We apologize for the inadvertent omission of an explanation of the error used in the original Figure 4. We now include a brief description and a citation for the statistical method that was used to calculate the ranges reported along with the fitted K_Ds in the main text, in subsection “Structural determinants of the plus versus minus NES”, that report the binding affinities of the various NESs: “Wild-type NESs MBP-hRio2^NES and MBP-CPEB4^NES bind CRM1 with K_Ds of 2200nM [1600,2900] and 590nM [400,840], respectively (Figure 4B). The ranges in brackets represent the 68.3% confidence intervals as calculated using F-statistics and error-surface projection method (Bevington & Robinson, 1992).”

We also included a longer description/explanation in the Methods (subsection “Competition differential bleaching assay monitored by Microscale Thermophoresis to measure CRM1-NES affinities”).

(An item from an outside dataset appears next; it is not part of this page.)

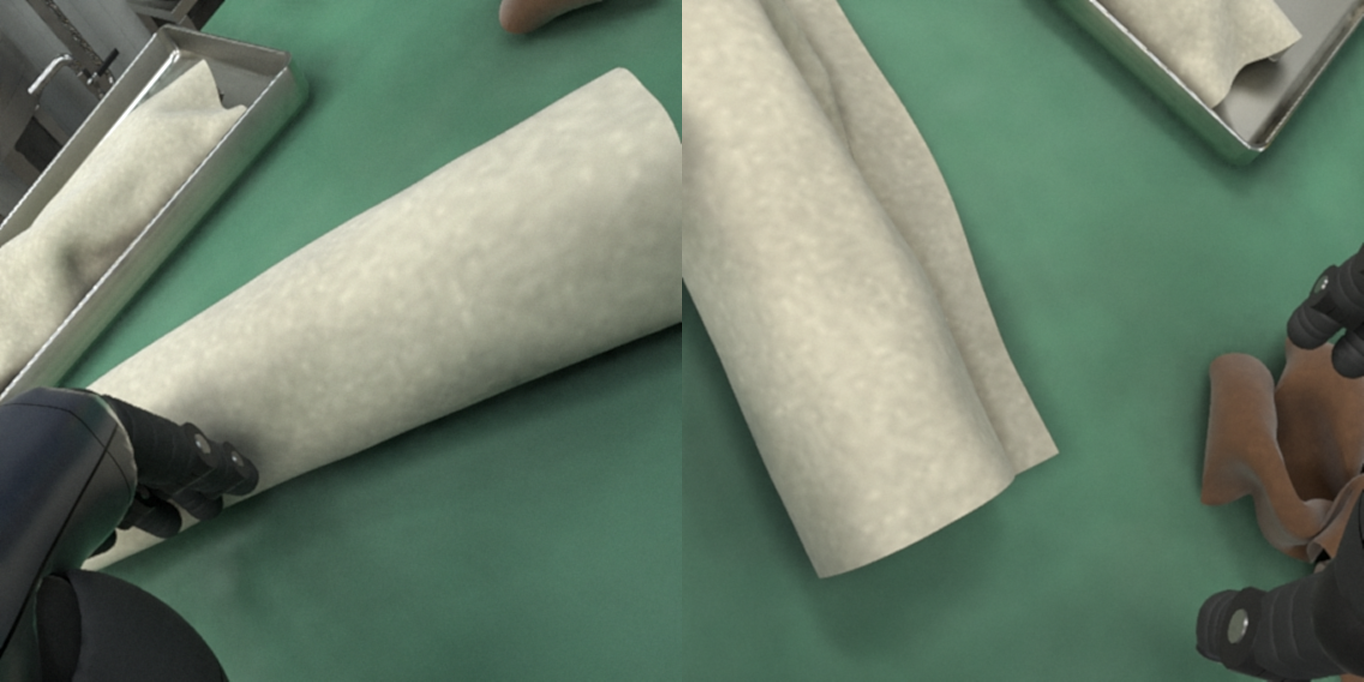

3) Regarding the bioinformatics, consensus sequences (five regularly spaced hydrophobic residues) are not a very stringent search pattern. The chances that such sequences will appear in random sequence (and non-import sequences) are quite high. And maybe it should be even higher in folded domains where hydrophobic residues show this kind of periodicity to form amphipathic secondary structures. The authors should comment about these false positives, and how likely they are to influence their numbers. Would it be possible if additional criteria can be included in improve the prediction power? For example, the predicted NESs should not be a part of folded protein structure.

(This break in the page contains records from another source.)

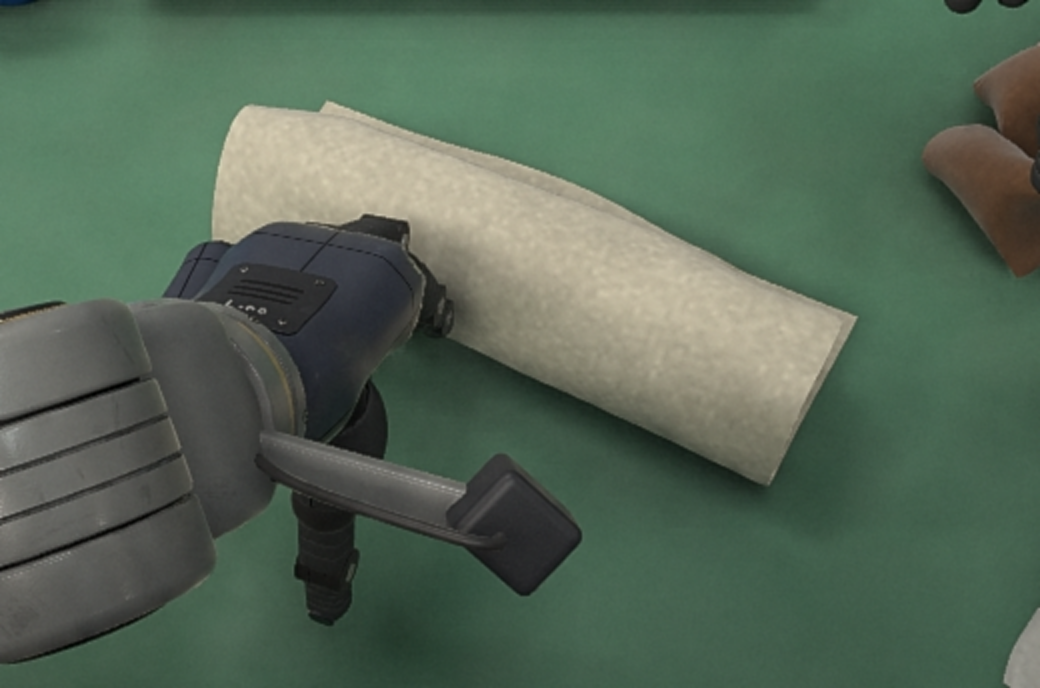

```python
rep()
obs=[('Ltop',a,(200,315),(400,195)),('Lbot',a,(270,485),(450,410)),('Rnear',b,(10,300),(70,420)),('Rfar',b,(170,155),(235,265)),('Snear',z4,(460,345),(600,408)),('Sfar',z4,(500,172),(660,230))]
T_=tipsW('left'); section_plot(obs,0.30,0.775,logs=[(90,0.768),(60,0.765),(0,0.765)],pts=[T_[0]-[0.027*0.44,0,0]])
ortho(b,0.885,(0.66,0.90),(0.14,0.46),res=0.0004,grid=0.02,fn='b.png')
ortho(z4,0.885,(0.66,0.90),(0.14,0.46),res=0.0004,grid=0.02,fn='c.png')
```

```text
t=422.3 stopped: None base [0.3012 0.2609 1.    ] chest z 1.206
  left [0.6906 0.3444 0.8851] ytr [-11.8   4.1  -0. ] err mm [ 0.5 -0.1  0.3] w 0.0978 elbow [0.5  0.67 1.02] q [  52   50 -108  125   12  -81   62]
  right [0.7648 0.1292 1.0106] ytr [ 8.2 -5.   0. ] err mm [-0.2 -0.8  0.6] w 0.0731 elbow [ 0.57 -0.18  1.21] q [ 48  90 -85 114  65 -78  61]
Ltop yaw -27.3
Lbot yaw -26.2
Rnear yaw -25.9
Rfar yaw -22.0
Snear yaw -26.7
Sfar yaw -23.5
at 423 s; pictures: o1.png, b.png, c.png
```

We strongly agree that using consensus sequences alone is not sufficient for NES prediction. In fact, we have discussed and addressed this issue at length in our previous papers on NES prediction (Fu et al. 2011; Xu et al., 2012; Xu et al, 2015). In those studies, we incorporated disorder prediction into our NES predictors, NESsential and LocNES, such that NES candidates are deemed less probable NESs if not located in disordered regions of proteins. We have revised the current manuscript to include a summary of our work on NES prediction (Discussion) where the use of sequence patterns along with incorporation of biophysical/structural properties such as disorder propensity and predicted solvent accessibility have significantly improved NES prediction. However, the prediction accuracy of our most recent and best NES predictor (LocNES) is still far from ideal (Xu et al., 2015). We have observed that structural information of CRM1 cargos can be useful to exclude NES candidates that reside within folded domains and thus are most likely inaccessible to CRM1. We plan to include more 3D structural information into our NES prediction schemes as more PDB entries of CRM1 cargos become available and modeling of 3D structures becomes more facile. In the meantime, we rephrased the Discussion accordingly (“Finally, accurate prediction of NESs has been difficult […] are the training/testing datasets for the development of our next generation NES predictors).

4) The authors are suggested to include at least one omit map in the main text, as this validation is essential to determine the directionality of NES binding to CRM1.

We have included omit maps for both hRio2^NES and CPEB4^NES in the new Figure 1.